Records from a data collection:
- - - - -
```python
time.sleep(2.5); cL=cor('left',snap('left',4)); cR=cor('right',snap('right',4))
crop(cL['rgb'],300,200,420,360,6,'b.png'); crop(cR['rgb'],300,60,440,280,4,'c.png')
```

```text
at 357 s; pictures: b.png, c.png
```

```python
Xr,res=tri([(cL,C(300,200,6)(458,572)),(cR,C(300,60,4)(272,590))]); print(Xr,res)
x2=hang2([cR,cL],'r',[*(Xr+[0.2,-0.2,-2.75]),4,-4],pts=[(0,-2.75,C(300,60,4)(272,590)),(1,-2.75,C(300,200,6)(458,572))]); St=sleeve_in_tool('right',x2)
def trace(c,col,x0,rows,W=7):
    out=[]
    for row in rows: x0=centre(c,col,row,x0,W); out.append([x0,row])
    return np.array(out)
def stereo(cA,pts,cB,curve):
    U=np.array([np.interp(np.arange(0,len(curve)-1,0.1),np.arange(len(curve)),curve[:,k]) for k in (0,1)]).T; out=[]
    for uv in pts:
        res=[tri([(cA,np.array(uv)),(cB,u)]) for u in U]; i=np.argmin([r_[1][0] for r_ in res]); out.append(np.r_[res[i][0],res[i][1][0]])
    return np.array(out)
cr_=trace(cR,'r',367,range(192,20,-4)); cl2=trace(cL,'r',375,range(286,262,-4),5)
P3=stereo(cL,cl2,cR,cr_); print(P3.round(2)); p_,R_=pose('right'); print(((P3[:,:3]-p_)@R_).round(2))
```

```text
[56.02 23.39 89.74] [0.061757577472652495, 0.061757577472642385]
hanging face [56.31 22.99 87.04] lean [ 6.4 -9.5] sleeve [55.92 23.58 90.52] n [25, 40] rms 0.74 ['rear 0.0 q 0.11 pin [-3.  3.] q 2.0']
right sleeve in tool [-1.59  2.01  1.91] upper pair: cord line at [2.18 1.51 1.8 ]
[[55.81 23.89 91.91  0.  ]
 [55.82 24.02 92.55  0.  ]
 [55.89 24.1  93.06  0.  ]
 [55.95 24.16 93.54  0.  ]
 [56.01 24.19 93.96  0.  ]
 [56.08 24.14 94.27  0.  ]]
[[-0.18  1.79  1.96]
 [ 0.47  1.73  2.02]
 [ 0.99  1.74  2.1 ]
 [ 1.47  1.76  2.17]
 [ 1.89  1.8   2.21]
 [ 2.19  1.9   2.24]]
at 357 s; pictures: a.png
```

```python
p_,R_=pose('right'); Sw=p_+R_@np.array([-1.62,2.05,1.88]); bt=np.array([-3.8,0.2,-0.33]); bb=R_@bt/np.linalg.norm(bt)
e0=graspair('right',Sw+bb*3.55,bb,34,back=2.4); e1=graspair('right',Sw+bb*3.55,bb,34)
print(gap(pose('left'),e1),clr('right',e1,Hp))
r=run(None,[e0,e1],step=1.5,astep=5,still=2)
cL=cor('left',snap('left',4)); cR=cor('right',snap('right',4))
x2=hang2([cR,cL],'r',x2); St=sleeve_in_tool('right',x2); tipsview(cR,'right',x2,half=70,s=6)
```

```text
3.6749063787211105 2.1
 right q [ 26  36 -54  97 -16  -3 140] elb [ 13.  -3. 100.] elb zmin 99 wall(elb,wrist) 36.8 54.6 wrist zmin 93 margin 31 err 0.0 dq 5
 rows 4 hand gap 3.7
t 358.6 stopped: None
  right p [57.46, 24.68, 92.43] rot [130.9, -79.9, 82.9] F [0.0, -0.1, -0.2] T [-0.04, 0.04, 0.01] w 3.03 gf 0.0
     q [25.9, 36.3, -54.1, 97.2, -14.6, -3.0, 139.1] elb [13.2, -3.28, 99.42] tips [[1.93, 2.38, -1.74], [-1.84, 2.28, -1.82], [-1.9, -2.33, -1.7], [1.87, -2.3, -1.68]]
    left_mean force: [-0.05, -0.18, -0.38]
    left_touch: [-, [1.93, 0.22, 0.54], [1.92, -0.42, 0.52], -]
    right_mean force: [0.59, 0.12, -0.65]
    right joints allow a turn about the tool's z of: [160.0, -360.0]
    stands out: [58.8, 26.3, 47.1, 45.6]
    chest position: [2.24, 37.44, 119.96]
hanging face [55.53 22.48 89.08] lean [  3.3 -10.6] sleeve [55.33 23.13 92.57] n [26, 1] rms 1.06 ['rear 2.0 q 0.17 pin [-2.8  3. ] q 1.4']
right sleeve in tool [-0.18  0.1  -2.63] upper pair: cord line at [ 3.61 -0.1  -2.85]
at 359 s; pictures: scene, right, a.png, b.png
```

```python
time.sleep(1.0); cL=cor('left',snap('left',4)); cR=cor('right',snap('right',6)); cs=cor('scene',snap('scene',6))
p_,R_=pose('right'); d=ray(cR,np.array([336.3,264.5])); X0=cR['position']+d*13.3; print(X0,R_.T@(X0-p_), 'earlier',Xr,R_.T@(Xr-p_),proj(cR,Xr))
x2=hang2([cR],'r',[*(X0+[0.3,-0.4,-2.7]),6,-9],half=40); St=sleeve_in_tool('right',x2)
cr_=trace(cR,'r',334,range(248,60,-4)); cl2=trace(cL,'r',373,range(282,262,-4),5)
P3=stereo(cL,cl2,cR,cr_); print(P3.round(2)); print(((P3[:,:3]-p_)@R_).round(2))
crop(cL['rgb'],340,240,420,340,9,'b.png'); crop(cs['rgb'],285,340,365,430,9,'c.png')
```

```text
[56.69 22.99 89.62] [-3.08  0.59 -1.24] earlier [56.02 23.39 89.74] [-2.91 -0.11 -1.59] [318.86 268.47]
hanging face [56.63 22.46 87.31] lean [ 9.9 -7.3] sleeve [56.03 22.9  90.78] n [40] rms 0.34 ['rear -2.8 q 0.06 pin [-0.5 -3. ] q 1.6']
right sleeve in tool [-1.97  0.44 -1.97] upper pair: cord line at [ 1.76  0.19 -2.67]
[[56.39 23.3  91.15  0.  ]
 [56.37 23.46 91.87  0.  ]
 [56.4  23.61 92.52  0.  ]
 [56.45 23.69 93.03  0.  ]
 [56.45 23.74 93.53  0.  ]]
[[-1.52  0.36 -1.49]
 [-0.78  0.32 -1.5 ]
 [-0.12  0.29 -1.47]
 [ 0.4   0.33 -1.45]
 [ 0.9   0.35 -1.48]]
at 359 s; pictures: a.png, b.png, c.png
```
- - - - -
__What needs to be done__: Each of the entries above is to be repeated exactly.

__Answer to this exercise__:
```python
time.sleep(2.5); cL=cor('left',snap('left',4)); cR=cor('right',snap('right',4))
crop(cL['rgb'],300,200,420,360,6,'b.png'); crop(cR['rgb'],300,60,440,280,4,'c.png')
```

```text
at 357 s; pictures: b.png, c.png
```

```python
Xr,res=tri([(cL,C(300,200,6)(458,572)),(cR,C(300,60,4)(272,590))]); print(Xr,res)
x2=hang2([cR,cL],'r',[*(Xr+[0.2,-0.2,-2.75]),4,-4],pts=[(0,-2.75,C(300,60,4)(272,590)),(1,-2.75,C(300,200,6)(458,572))]); St=sleeve_in_tool('right',x2)
def trace(c,col,x0,rows,W=7):
    out=[]
    for row in rows: x0=centre(c,col,row,x0,W); out.append([x0,row])
    return np.array(out)
def stereo(cA,pts,cB,curve):
    U=np.array([np.interp(np.arange(0,len(curve)-1,0.1),np.arange(len(curve)),curve[:,k]) for k in (0,1)]).T; out=[]
    for uv in pts:
        res=[tri([(cA,np.array(uv)),(cB,u)]) for u in U]; i=np.argmin([r_[1][0] for r_ in res]); out.append(np.r_[res[i][0],res[i][1][0]])
    return np.array(out)
cr_=trace(cR,'r',367,range(192,20,-4)); cl2=trace(cL,'r',375,range(286,262,-4),5)
P3=stereo(cL,cl2,cR,cr_); print(P3.round(2)); p_,R_=pose('right'); print(((P3[:,:3]-p_)@R_).round(2))
```

```text
[56.02 23.39 89.74] [0.061757577472652495, 0.061757577472642385]
hanging face [56.31 22.99 87.04] lean [ 6.4 -9.5] sleeve [55.92 23.58 90.52] n [25, 40] rms 0.74 ['rear 0.0 q 0.11 pin [-3.  3.] q 2.0']
right sleeve in tool [-1.59  2.01  1.91] upper pair: cord line at [2.18 1.51 1.8 ]
[[55.81 23.89 91.91  0.  ]
 [55.82 24.02 92.55  0.  ]
 [55.89 24.1  93.06  0.  ]
 [55.95 24.16 93.54  0.  ]
 [56.01 24.19 93.96  0.  ]
 [56.08 24.14 94.27  0.  ]]
[[-0.18  1.79  1.96]
 [ 0.47  1.73  2.02]
 [ 0.99  1.74  2.1 ]
 [ 1.47  1.76  2.17]
 [ 1.89  1.8   2.21]
 [ 2.19  1.9   2.24]]
at 357 s; pictures: a.png
```

```python
p_,R_=pose('right'); Sw=p_+R_@np.array([-1.62,2.05,1.88]); bt=np.array([-3.8,0.2,-0.33]); bb=R_@bt/np.linalg.norm(bt)
e0=graspair('right',Sw+bb*3.55,bb,34,back=2.4); e1=graspair('right',Sw+bb*3.55,bb,34)
print(gap(pose('left'),e1),clr('right',e1,Hp))
r=run(None,[e0,e1],step=1.5,astep=5,still=2)
cL=cor('left',snap('left',4)); cR=cor('right',snap('right',4))
x2=hang2([cR,cL],'r',x2); St=sleeve_in_tool('right',x2); tipsview(cR,'right',x2,half=70,s=6)
```

```text
3.6749063787211105 2.1
 right q [ 26  36 -54  97 -16  -3 140] elb [ 13.  -3. 100.] elb zmin 99 wall(elb,wrist) 36.8 54.6 wrist zmin 93 margin 31 err 0.0 dq 5
 rows 4 hand gap 3.7
t 358.6 stopped: None
  right p [57.46, 24.68, 92.43] rot [130.9, -79.9, 82.9] F [0.0, -0.1, -0.2] T [-0.04, 0.04, 0.01] w 3.03 gf 0.0
     q [25.9, 36.3, -54.1, 97.2, -14.6, -3.0, 139.1] elb [13.2, -3.28, 99.42] tips [[1.93, 2.38, -1.74], [-1.84, 2.28, -1.82], [-1.9, -2.33, -1.7], [1.87, -2.3, -1.68]]
    left_mean force: [-0.05, -0.18, -0.38]
    left_touch: [-, [1.93, 0.22, 0.54], [1.92, -0.42, 0.52], -]
    right_mean force: [0.59, 0.12, -0.65]
    right joints allow a turn about the tool's z of: [160.0, -360.0]
    stands out: [58.8, 26.3, 47.1, 45.6]
    chest position: [2.24, 37.44, 119.96]
hanging face [55.53 22.48 89.08] lean [  3.3 -10.6] sleeve [55.33 23.13 92.57] n [26, 1] rms 1.06 ['rear 2.0 q 0.17 pin [-2.8  3. ] q 1.4']
right sleeve in tool [-0.18  0.1  -2.63] upper pair: cord line at [ 3.61 -0.1  -2.85]
at 359 s; pictures: scene, right, a.png, b.png
```

```python
time.sleep(1.0); cL=cor('left',snap('left',4)); cR=cor('right',snap('right',6)); cs=cor('scene',snap('scene',6))
p_,R_=pose('right'); d=ray(cR,np.array([336.3,264.5])); X0=cR['position']+d*13.3; print(X0,R_.T@(X0-p_), 'earlier',Xr,R_.T@(Xr-p_),proj(cR,Xr))
x2=hang2([cR],'r',[*(X0+[0.3,-0.4,-2.7]),6,-9],half=40); St=sleeve_in_tool('right',x2)
cr_=trace(cR,'r',334,range(248,60,-4)); cl2=trace(cL,'r',373,range(282,262,-4),5)
P3=stereo(cL,cl2,cR,cr_); print(P3.round(2)); print(((P3[:,:3]-p_)@R_).round(2))
crop(cL['rgb'],340,240,420,340,9,'b.png'); crop(cs['rgb'],285,340,365,430,9,'c.png')
```

```text
[56.69 22.99 89.62] [-3.08  0.59 -1.24] earlier [56.02 23.39 89.74] [-2.91 -0.11 -1.59] [318.86 268.47]
hanging face [56.63 22.46 87.31] lean [ 9.9 -7.3] sleeve [56.03 22.9  90.78] n [40] rms 0.34 ['rear -2.8 q 0.06 pin [-0.5 -3. ] q 1.6']
right sleeve in tool [-1.97  0.44 -1.97] upper pair: cord line at [ 1.76  0.19 -2.67]
[[56.39 23.3  91.15  0.  ]
 [56.37 23.46 91.87  0.  ]
 [56.4  23.61 92.52  0.  ]
 [56.45 23.69 93.03  0.  ]
 [56.45 23.74 93.53  0.  ]]
[[-1.52  0.36 -1.49]
 [-0.78  0.32 -1.5 ]
 [-0.12  0.29 -1.47]
 [ 0.4   0.33 -1.45]
 [ 0.9   0.35 -1.48]]
at 359 s; pictures: a.png, b.png, c.png
```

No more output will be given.